The victim was a woman of notorious antecedents named Marion Curedale alias Mary Ann Hardman, 62 years of age, with a police record to her discredit for drunkenness and prostitution. The murderer was a sailor named Thomas James Thomas, 30 years of age and, for the past three or four weeks, engaged by Mr Keenan as a caretaker of his yacht.
Police evidence revealed that relations of a friendly character had existed between the murderer and his victim, both of whom were seen on several occasions to board the ‘Banshee’ in company. It is clear there was a drunken orgy on the yacht prior to the murder, and that after the consumption of a quantity of beer, Thomas ‘saw blood’ and attacked his companion with a razor. Some little time after the murder, Thomas slipped over the bows of ‘Banshee’, apparently with a weight round his neck, and drowned himself…”

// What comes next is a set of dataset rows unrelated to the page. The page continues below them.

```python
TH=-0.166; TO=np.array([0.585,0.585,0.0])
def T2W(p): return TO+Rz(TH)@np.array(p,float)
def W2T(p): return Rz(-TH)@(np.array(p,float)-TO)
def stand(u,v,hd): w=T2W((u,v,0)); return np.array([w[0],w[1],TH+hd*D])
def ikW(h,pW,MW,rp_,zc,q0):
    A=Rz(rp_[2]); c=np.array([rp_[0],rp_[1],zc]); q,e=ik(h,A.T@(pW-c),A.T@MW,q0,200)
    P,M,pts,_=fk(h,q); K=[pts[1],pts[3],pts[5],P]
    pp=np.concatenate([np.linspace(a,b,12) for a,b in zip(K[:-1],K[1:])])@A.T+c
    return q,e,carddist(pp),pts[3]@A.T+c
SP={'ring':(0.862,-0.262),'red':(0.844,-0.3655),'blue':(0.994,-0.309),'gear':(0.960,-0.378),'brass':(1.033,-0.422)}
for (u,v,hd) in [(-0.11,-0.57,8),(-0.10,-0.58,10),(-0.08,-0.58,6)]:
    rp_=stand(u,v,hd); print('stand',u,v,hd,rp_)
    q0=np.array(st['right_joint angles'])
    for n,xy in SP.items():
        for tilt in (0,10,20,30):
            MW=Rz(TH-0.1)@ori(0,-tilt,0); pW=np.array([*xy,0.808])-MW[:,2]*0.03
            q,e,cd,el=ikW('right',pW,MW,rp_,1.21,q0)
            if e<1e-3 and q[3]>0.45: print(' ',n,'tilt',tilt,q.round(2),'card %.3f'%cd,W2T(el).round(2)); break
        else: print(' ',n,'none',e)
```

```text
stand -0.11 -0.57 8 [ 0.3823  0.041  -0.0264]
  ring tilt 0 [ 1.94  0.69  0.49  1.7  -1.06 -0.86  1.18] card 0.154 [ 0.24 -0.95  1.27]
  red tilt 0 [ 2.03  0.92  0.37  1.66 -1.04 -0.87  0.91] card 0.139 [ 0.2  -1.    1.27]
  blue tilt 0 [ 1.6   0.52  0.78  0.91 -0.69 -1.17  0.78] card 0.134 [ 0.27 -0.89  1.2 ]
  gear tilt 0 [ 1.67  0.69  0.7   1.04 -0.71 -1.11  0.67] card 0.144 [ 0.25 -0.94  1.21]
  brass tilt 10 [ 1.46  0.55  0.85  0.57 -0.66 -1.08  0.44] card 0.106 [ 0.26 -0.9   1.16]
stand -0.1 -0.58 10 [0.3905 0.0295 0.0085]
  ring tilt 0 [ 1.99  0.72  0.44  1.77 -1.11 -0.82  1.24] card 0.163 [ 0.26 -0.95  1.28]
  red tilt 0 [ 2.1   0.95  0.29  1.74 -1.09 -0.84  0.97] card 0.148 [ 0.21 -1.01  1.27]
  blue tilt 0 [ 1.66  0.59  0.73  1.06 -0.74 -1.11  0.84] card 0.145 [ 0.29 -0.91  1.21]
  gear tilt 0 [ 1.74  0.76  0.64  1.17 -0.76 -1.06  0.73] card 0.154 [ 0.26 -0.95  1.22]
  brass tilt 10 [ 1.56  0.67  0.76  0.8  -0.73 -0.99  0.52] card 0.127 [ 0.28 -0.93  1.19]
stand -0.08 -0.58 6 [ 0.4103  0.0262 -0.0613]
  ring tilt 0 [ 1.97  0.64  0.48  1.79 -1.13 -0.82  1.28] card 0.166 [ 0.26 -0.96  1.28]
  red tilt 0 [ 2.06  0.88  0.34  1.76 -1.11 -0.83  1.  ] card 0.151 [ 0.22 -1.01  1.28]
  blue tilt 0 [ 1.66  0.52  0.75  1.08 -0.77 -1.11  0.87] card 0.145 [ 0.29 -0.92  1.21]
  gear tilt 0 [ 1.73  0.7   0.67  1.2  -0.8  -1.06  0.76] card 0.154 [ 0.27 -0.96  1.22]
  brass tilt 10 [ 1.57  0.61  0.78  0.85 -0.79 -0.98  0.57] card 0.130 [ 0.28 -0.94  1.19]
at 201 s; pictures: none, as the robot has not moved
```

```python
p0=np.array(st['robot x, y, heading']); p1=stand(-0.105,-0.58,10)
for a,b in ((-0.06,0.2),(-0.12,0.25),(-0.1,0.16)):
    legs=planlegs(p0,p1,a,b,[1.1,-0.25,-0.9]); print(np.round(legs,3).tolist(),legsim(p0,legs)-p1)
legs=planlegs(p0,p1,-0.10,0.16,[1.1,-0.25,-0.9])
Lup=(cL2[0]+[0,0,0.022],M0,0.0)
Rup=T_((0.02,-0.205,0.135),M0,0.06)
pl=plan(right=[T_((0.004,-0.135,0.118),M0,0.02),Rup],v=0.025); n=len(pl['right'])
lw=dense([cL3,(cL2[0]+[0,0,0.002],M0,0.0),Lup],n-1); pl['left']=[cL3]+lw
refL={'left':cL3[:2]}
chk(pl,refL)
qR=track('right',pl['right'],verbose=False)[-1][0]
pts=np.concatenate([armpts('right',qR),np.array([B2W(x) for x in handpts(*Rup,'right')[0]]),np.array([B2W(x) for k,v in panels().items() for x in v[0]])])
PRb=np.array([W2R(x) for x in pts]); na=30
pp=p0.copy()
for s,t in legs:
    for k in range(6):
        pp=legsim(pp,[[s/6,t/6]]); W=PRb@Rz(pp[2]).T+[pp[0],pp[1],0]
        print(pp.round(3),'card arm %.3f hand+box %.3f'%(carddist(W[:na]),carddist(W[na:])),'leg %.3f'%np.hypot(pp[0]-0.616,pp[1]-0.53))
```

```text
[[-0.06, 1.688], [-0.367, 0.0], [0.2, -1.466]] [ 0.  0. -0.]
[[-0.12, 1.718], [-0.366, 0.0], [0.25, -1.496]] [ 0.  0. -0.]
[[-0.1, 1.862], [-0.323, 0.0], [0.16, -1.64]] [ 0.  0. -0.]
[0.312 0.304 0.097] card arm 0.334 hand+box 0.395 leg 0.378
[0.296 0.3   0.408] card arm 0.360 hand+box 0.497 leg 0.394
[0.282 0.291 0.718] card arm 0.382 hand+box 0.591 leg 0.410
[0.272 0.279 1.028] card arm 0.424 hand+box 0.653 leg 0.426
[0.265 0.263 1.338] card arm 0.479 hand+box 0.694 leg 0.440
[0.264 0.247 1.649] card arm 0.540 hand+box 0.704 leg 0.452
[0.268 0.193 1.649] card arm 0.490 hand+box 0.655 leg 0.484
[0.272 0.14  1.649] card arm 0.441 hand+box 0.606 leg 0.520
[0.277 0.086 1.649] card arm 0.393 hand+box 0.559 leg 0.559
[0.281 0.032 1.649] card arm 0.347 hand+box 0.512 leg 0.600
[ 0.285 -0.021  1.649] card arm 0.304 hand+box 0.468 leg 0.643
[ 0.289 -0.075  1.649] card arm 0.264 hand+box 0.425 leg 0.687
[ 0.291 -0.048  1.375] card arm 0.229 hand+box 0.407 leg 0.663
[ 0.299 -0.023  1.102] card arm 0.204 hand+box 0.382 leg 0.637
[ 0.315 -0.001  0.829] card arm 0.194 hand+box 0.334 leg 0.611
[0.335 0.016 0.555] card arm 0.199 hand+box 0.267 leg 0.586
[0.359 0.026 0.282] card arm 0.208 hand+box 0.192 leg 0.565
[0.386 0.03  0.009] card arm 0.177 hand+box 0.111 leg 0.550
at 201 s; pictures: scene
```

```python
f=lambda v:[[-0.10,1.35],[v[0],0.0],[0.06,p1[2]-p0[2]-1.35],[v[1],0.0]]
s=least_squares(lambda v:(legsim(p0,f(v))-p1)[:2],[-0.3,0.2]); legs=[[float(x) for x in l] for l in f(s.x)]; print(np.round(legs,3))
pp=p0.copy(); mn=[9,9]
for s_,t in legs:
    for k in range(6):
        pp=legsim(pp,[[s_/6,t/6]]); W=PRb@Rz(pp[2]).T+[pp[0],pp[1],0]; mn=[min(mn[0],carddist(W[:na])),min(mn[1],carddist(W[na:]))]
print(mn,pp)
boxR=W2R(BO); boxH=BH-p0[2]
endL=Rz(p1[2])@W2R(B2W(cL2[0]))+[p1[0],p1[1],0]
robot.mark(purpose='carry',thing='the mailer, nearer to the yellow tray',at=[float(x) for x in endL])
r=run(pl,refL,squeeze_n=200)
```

The Sunday Times, 26 December 1909
Thomas’ body was recovered later on Christmas Eve, a post mortem examination determining he died from asphyxia due to drowning. The victim’s fingerprints identified her as Marion Curedale (62) of Fremantle. She had an unenviable record and had been before the Courts many times for charges including being a rogue and a vagabond, sleeping in a cemetery, drunkenness and theft.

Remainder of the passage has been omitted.